- Effington Township, Minnesota Location within the state of Minnesota Effington Township, Minnesota Effington Township, Minnesota (the United States)
- Coordinates: 46°9′26″N 95°27′52″W﻿ / ﻿46.15722°N 95.46444°W
- Country: United States
- State: Minnesota
- County: Otter Tail

Area
- • Total: 35.0 sq mi (90.7 km^{2})
- • Land: 33.0 sq mi (85.4 km^{2})
- • Water: 2.0 sq mi (5.3 km^{2})
- Elevation: 1,522 ft (464 m)

Population (2000)
- • Total: 297
- • Density: 9.1/sq mi (3.5/km^{2})
- Time zone: UTC-6 (Central (CST))
- • Summer (DST): UTC-5 (CDT)
- FIPS code: 27-18278
- GNIS feature ID: 0664054

= Effington Township, Otter Tail County, Minnesota =

Effington Township is a township in Otter Tail County, Minnesota, United States. The population was 237 at the 2020 census.

Effington Township was organized in 1872, and its name was selected from a novel.

==Geography==
According to the United States Census Bureau, the township has a total area of 35.0 sqmi, of which 33.0 sqmi is land and 2.0 sqmi (5.83%) is water.

==Demographics==
As of the census of 2000, there were 297 people, 104 households, and 87 families residing in the township. The population density was 9.0 PD/sqmi. There were 134 housing units at an average density of 4.1 /sqmi. The racial makeup of the township was 100.00% White.

There were 104 households, out of which 40.4% had children under the age of 18 living with them, 75.0% were married couples living together, 5.8% had a female householder with no husband present, and 15.4% were non-families. 14.4% of all households were made up of individuals, and 6.7% had someone living alone who was 65 years of age or older. The average household size was 2.86 and the average family size was 3.16.

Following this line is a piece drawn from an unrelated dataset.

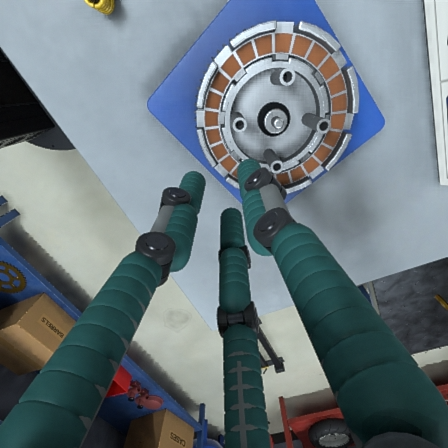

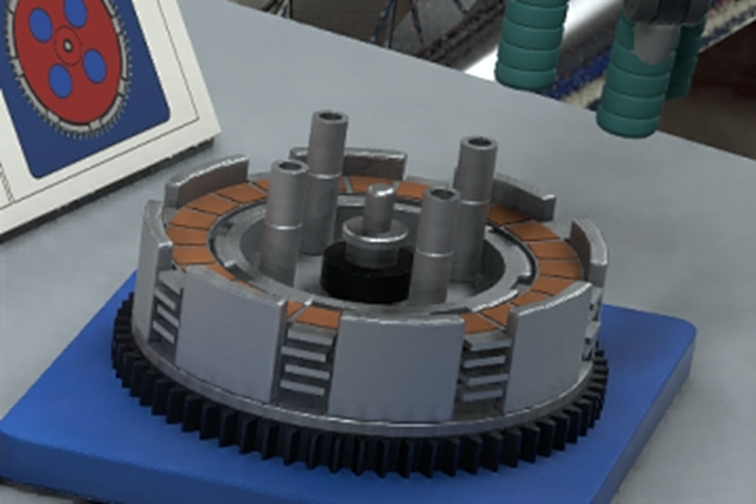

In the township the population was spread out, with 28.3% under the age of 18, 5.4% from 18 to 24, 24.2% from 25 to 44, 24.9% from 45 to 64, and 17.2% who were 65 years of age or older. The median age was 40 years. For every 100 females, there were 115.2 males. For every 100 females age 18 and over, there were 117.3 males.

The median income for a household in the township was $30,000, and the median income for a family was $31,250. Males had a median income of $26,250 versus $24,375 for females. The per capita income for the township was $13,734. About 7.9% of families and 6.7% of the population were below the poverty line, including 3.1% of those under the age of eighteen and 19.2% of those 65 or over.